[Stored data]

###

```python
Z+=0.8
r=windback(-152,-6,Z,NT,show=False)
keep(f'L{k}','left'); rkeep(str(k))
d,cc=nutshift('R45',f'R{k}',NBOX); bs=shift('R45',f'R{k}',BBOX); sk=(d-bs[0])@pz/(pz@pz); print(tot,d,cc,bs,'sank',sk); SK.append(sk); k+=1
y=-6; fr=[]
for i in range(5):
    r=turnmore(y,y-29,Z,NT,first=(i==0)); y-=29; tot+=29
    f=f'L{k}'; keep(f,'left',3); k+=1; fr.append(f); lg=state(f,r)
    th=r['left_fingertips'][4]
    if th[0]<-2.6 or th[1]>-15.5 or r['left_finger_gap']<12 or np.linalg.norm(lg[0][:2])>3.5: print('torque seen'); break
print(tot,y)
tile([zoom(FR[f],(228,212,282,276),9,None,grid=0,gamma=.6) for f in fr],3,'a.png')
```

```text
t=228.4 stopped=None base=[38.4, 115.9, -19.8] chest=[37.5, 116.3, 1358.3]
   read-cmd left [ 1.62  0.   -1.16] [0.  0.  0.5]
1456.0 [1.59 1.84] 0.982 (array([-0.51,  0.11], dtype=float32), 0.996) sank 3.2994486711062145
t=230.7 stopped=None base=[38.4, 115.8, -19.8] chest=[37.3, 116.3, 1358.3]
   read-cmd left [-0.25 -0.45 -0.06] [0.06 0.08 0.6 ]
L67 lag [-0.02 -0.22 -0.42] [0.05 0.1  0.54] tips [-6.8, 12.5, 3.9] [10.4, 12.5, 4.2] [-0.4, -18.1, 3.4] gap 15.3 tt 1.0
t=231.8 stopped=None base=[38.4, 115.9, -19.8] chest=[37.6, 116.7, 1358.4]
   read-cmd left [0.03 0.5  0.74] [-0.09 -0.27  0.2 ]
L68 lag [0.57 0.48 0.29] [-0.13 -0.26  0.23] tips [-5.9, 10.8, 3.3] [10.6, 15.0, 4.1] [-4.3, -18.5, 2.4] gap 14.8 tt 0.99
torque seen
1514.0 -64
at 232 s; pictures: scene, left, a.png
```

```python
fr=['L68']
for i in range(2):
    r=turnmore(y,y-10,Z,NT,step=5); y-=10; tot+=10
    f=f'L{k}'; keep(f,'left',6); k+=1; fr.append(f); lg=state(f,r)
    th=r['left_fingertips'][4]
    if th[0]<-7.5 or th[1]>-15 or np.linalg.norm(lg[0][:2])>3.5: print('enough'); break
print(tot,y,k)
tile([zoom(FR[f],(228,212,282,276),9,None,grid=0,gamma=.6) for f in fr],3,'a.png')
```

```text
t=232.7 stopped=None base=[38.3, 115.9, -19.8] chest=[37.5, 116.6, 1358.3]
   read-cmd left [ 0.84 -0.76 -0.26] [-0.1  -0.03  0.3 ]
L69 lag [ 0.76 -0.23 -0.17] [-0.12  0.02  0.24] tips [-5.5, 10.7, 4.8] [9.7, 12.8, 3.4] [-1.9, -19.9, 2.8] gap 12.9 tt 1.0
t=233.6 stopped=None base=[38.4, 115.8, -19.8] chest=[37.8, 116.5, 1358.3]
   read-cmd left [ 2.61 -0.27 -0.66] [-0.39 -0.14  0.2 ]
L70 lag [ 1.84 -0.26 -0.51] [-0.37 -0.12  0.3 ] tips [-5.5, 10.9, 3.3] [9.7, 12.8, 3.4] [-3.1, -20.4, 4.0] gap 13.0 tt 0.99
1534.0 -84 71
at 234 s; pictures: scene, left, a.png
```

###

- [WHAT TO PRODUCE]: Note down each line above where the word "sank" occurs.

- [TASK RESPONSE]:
d,cc=nutshift('R45',f'R{k}',NBOX); bs=shift('R45',f'R{k}',BBOX); sk=(d-bs[0])@pz/(pz@pz); print(tot,d,cc,bs,'sank',sk); SK.append(sk); k+=1
1456.0 [1.59 1.84] 0.982 (array([-0.51,  0.11], dtype=float32), 0.996) sank 3.2994486711062145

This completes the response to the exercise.